On 24 July 1974, the Supreme Court of the United States announced one of its most historic and fateful decisions: it declared in a unanimous judgment that the President, Richard M. Nixon, must release tape-recordings of conversations which would reveal his involvement in the Watergate cover-up. After spending a day debating whether to obey the highest court in the land, Nixon capitulated and admitted:
Those arguing my case, as well as those passing judgment on the case, did so with information that was incomplete and in some respects erroneous. 1
On 9 August Nixon, faced with certain conviction in a Senate impeachment trial, became the first President to resign the office of Chief Executive.

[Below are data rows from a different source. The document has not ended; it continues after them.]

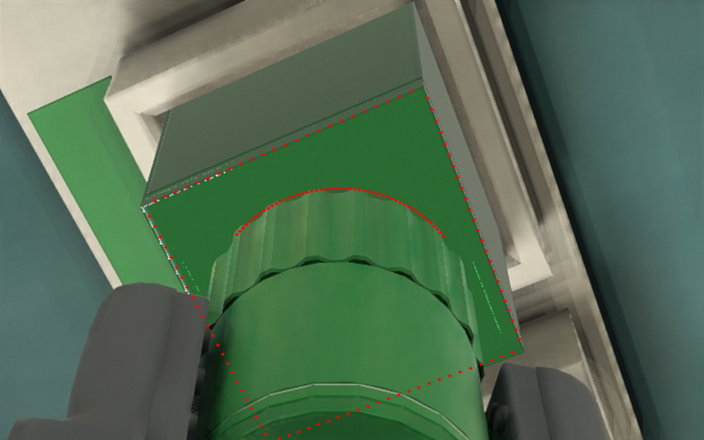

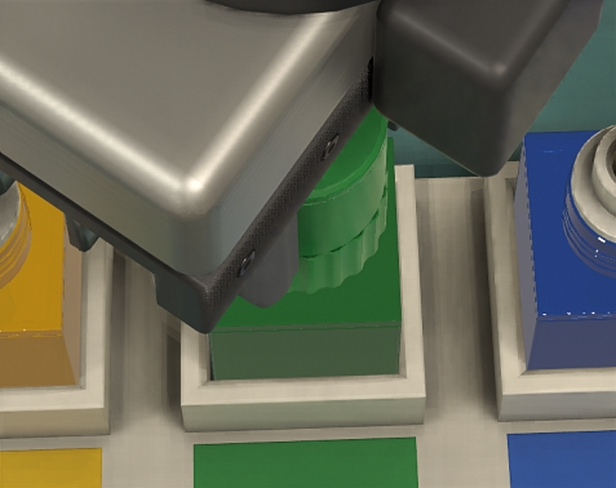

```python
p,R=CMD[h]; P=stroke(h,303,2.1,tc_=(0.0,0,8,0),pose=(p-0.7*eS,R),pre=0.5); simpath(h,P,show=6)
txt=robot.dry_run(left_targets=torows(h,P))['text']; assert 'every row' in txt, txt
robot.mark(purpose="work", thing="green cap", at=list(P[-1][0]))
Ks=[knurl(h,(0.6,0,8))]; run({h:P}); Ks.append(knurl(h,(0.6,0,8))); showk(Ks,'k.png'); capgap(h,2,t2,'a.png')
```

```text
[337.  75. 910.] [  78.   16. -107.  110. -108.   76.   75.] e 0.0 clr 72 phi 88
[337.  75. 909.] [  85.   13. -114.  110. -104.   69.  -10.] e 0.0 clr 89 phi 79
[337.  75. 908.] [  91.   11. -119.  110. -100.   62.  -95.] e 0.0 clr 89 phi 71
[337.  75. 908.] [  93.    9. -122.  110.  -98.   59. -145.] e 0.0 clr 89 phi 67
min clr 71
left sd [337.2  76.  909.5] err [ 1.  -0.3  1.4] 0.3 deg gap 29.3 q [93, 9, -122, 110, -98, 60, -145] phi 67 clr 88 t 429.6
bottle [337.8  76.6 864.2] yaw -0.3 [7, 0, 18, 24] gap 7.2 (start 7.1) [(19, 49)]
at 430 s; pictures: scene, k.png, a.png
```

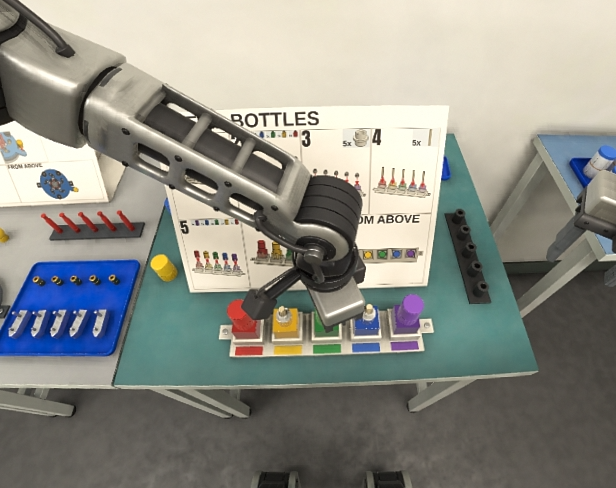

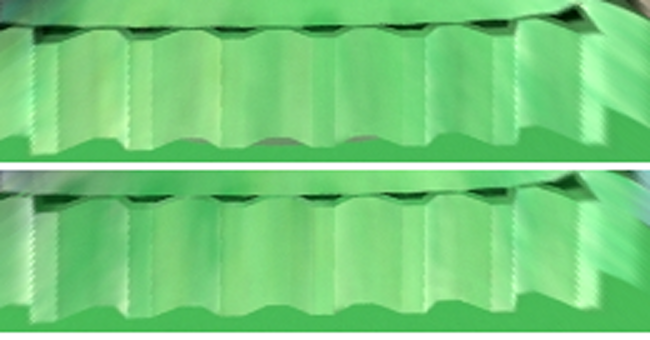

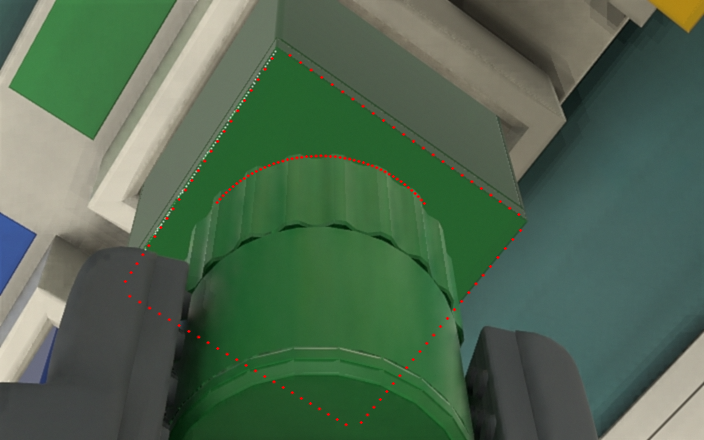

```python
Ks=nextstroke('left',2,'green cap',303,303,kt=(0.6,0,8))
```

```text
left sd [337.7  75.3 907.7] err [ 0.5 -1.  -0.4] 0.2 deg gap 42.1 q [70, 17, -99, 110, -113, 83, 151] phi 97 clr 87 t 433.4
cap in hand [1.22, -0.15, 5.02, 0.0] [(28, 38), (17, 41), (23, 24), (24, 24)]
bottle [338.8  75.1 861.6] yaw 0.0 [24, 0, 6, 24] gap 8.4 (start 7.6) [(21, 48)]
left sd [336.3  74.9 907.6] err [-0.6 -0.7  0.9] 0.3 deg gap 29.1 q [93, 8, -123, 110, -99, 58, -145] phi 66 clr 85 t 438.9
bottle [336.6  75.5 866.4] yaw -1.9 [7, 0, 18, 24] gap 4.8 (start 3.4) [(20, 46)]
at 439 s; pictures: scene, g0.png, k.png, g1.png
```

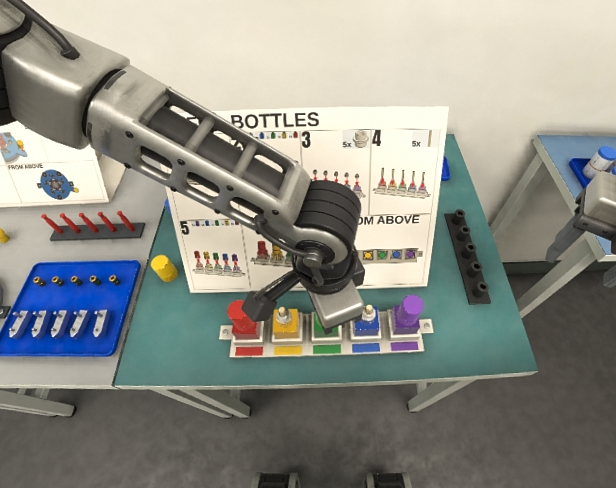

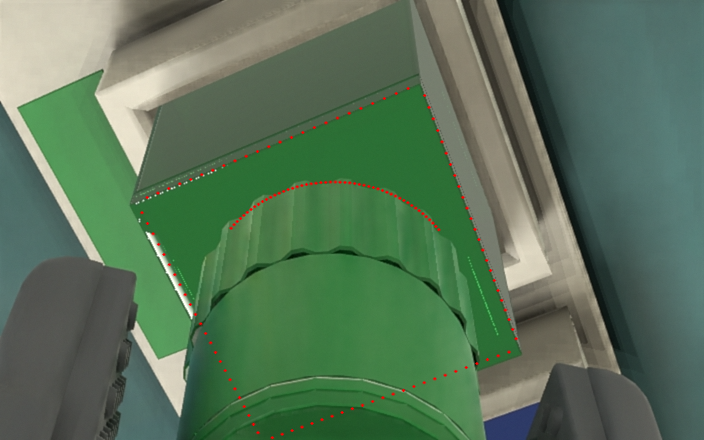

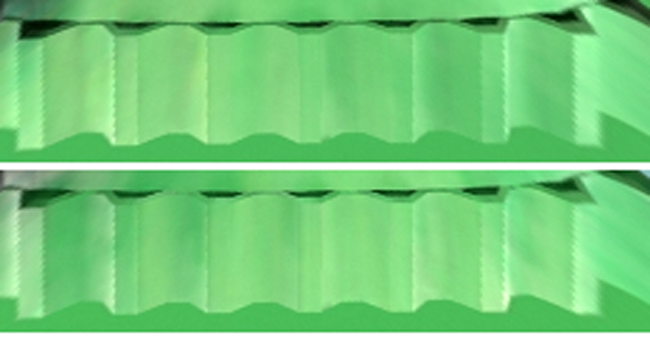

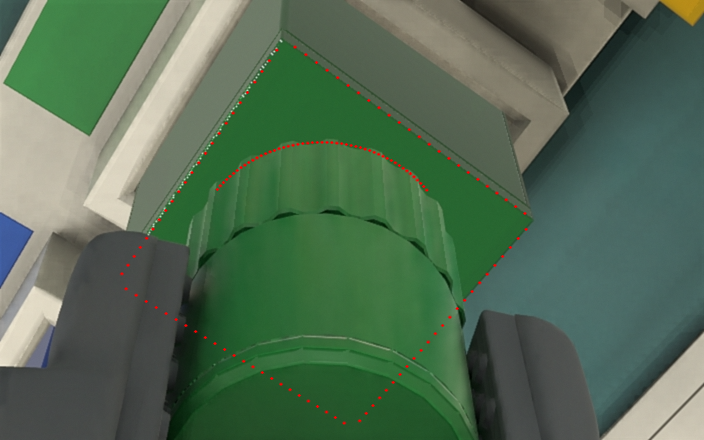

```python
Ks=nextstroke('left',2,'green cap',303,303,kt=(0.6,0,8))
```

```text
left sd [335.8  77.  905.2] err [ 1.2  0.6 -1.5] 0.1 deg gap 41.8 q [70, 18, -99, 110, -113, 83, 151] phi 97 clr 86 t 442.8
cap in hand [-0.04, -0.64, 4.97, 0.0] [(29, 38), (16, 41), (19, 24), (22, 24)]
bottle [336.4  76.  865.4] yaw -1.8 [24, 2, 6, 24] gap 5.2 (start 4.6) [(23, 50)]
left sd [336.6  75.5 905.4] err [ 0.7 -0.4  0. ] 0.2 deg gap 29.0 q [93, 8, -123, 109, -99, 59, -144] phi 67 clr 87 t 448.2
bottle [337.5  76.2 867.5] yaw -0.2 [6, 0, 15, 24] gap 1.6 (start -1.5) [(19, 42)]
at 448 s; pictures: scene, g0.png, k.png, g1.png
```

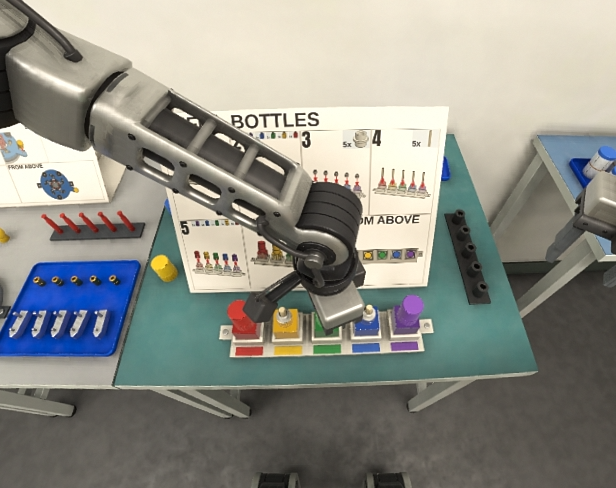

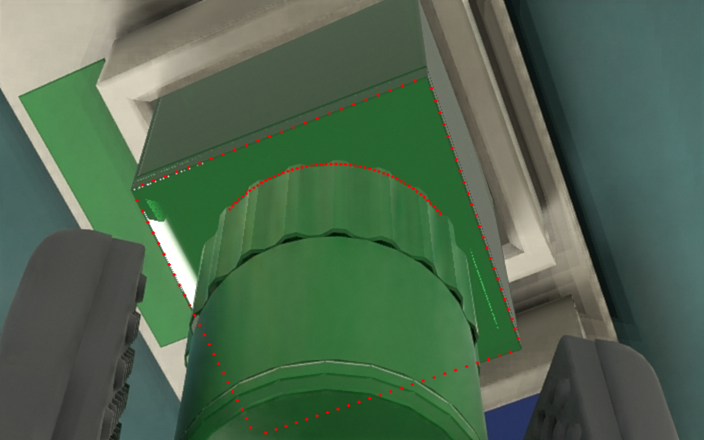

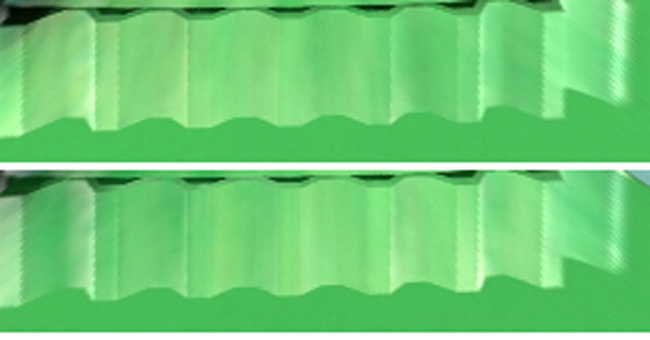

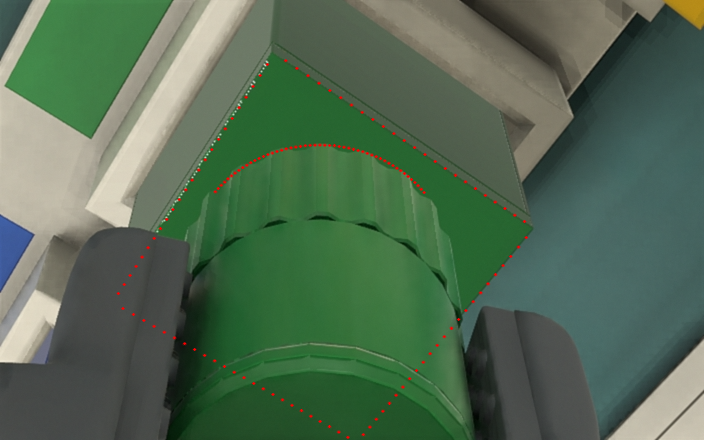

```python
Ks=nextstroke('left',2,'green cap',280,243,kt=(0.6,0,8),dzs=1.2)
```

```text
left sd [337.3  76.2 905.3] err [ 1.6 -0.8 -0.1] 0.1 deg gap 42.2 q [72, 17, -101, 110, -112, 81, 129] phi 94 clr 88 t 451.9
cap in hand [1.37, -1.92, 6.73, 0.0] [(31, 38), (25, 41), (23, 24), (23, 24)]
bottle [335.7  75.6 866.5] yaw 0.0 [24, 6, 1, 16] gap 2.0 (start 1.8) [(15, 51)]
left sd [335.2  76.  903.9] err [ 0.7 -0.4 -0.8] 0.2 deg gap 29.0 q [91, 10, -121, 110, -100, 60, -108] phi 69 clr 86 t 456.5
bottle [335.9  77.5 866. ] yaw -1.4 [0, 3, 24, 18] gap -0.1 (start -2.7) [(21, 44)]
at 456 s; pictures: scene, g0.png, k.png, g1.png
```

The case of United States v. Richard M. Nixon grew out of the Watergate scandal - the creation of the ‘plumbers’ unit in 1971, the break-in at the Democratic National Headquarters in 1972, and the perjury, obstruction of justice and conspiracy within the Nixon administration that followed in order to conceal from the American people the fact that the President himself was a party to the cover-up operation. The case was examined by the Supreme Court because the federal District Court’s subpoena on the President to produce 64 taped conversations was resisted by Nixon on the grounds of ‘executive privilege’. The public importance of the issue meant that the Supreme Court undertook consideration of the case and bypassed the US Court of Appeals. The Supreme Court came to the conclusion that the President had the right to confidential advice and discussions with his assistants, particularly on diplomatic and security matters. However, this right could not be extended to a general claim of ‘executive privilege’ to deny the production of relevant evidence in a criminal proceeding, as this was central to the administration of justice. Chief Justice Warren Burger wrote:
The impediment that an absolute, unqualified privilege would place in the way of the primary constitutional duty of the Judicial Branch to do justice in criminal prosecutions would plainly conflict with the functions of the courts under Article III [of the Constitution].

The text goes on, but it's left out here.